El gato. La foto. Cristin.
—En mi defensa —musitó, en tono bajo, y miró hacia la pared en la que se hallaba Cris—, debo admitir que confié en la persona equivocada.
—Nash me lo dijo. Te lo juro —replicó la muchacha, al borde de las lágrimas.
Cerré los ojos.
Pero qué gran hijo de puta…
—Deberías de estar acostumbrada al pequeño bastardo —respondió la Calamidad mayor, en una sonrisa—. Qué idiota —sonrió.
Se puso de pie. Temerosa por lo que pudiera hacer a continuación, me encogí, encorvada y con la espalda pegada al muro. Ya podía sentir las piernas, pero mi mente estaba aletargada (no podía distinguir si por el miedo de la situación o lo que fuera que me hubiese inyectado Cristin). Eíza se plantó delante de ella, y levantó una mano.
—Lo fue a buscar a su departamento y, cuando le pregunté a Nash, él no hizo nada por negarlo —se excusó de nuevo—. Hice lo que siempre me ha pedido: ayudarlo a olvidarse de ella. Es todo lo que quiero, liberarlo de lo que siente por ella.
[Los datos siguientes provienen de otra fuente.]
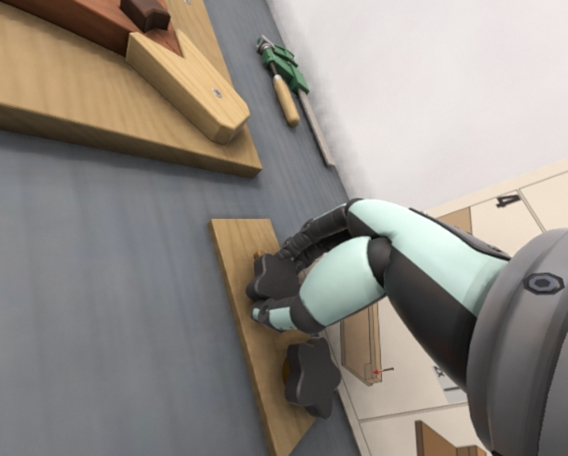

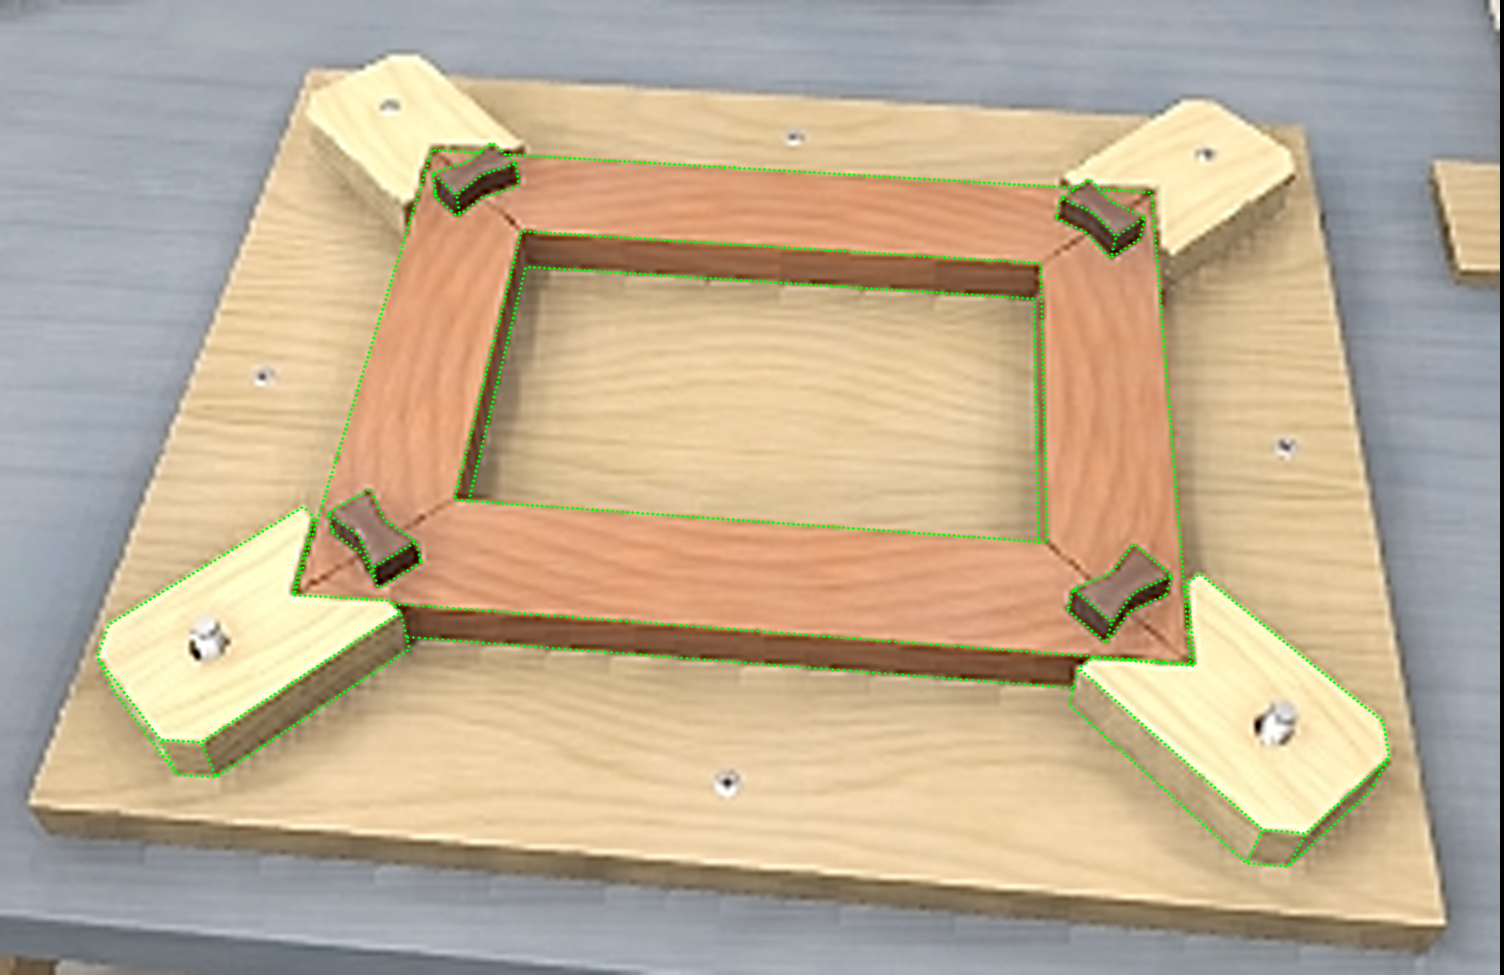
Con cada palabra, sus muecas iban contorsionándose cada vez más. Apretaba los dientes y su mirada se fundía en emociones furibundas. Mientras hablaba, Cristin no se percató de que Eíza le había dado la espalda (porque, con desesperación, se pasó las manos por el cabello, una y otra vez); él se cruzó de brazos y me prestó atención.
Entornó los ojos, cavilando. Un nuevo escalofrío me recorrió. Me dolía la cabeza.
—Tiene sentido —murmuró él—. Penélope posee más clase e inocencia que la que tú nunca podrás, y por lo que veo más cerebro. —Le lanzó una mirada de desprecio, al tiempo que sacudía la cabeza con vehemencia—. Arreglas esto, que en lo que a mí respecta yo llevo todo el día en el bar.
Girándose, le tendió algo a Cristin, y luego comenzó a subir las escaleras. No tuve una visión clara de lo que le había entregado hasta que ella se dejó caer en la silla en la que había estado Eíza. Cristin negó con la cabeza, llorando con tal desconsuelo que no supe si sentir asco, terror o lástima en su favor.
La hoja de un cuchillo de cocina brilló en sus manos. Entreabrí los labios, y emití un gemido de pura certeza.